The Man Who Sold the Internet

Posted by | Filed under News | May 12, 2014 | Tags: , , | No Comments

Proposed FCC regulations would allow Internet Service Providers to charge Internet companies for preferential treatment and direct access to consumers.

Tech giants joined Internet startups last week to rally against Federal Communications Commission Chairman Tom Wheeler in a letter protesting proposed rules that would allow Internet Service Providers (ISPs) to charge Internet companies for preferential treatment or “fast lane” access to users.

The new regulations, which would prioritize Internet traffic based on financial or technical preference and directly affect what content reaches consumers, ignited a fury amongst “Net-neutrality” advocates, who argue that consumers should have equal access to Internet content.

The letter’s signatories, which include Amazon, Dropbox, Ebay, Facebook, Foursquare, Google, LinkedIn, Microsoft, Netflix, Reddit, Tumblr, Twitter and Yahoo, as well as dozens of Internet startups, argue that this undermines the original role of the Internet as an open forum for small startups and large corporations alike.

“According to recent news reports, the Commission intends to propose rules that would enable phone and cable Internet service providers to discriminate both technically and financially against Internet companies and to impose new tolls on them,” the tech companies wrote in their letter. “If these reports are correct, this represents a grave threat to the Internet.”

Wheeler spoke out against similar accusations in April, calling the notion “flat out wrong.”

Under the FCC’s new plan, ISPs “would be required to offer a baseline level of service to their subscribers,” according to an FCC spokesperson. The companies would also be prohibited from blocking or discriminating against legal online content, but they can arrange agreements with Internet companies for preferential treatment, as long as they acted in a “commercially reasonable manner subject to review on a case-by-case basis.”

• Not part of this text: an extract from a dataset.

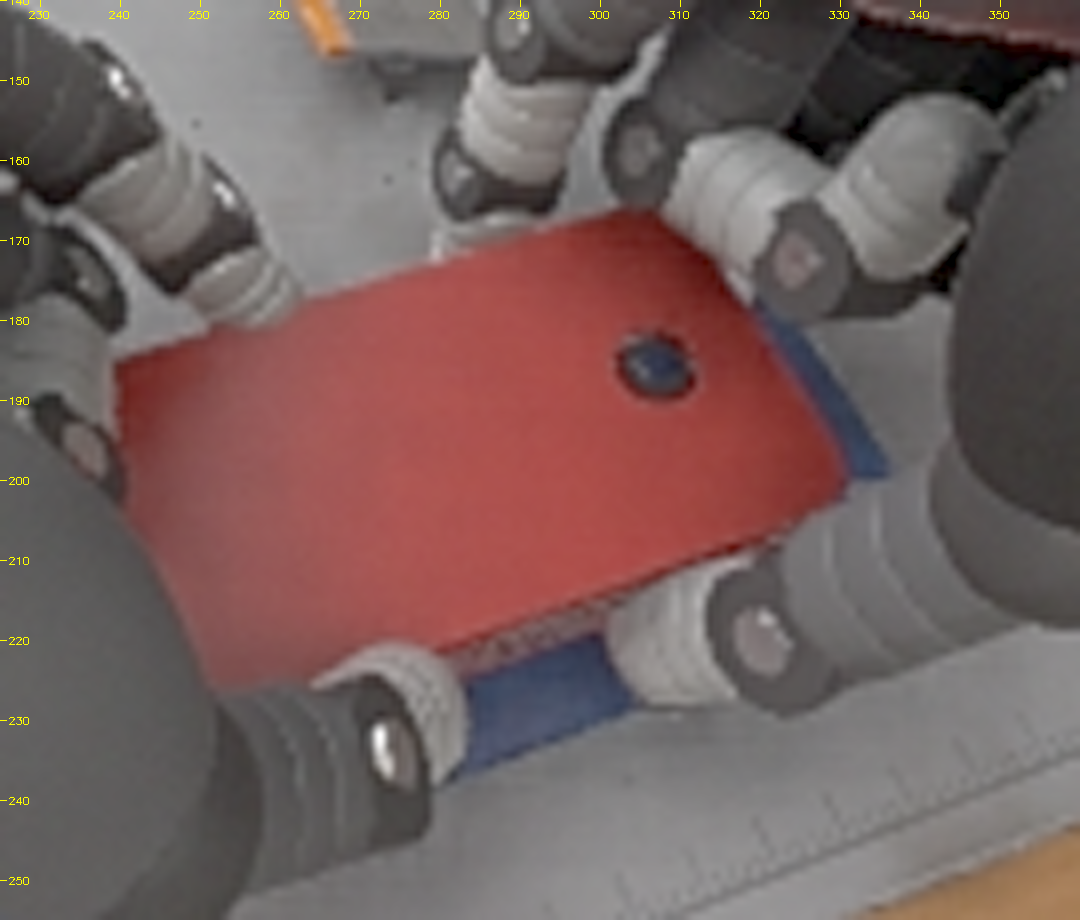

The “commercially reasonable manner” is what concerns many Net-neutrality advocates. To what degree is the favoring or discriminating of Internet companies considered reasonable? And should the Internet even be subject to prioritization?

Technology, business and public policy writer for Time magazine, Sam Gustin points out that the new policies can change the current dynamic of the Internet.

“For over a decade, the Internet has largely adhered to Net neutrality, which is why most consumers take it for granted. In practice, Net neutrality means that all users have open access to the Internet, just like all Americans have the right to travel anywhere in the 50 states without a passport,” wrote Gustin. “Without this open access, startups like Google, Twitter and Facebook might never have flourished, according to Net-neutrality advocates, who say the FCC’s new proposal threatens the Internet’s vibrant ecosystem.”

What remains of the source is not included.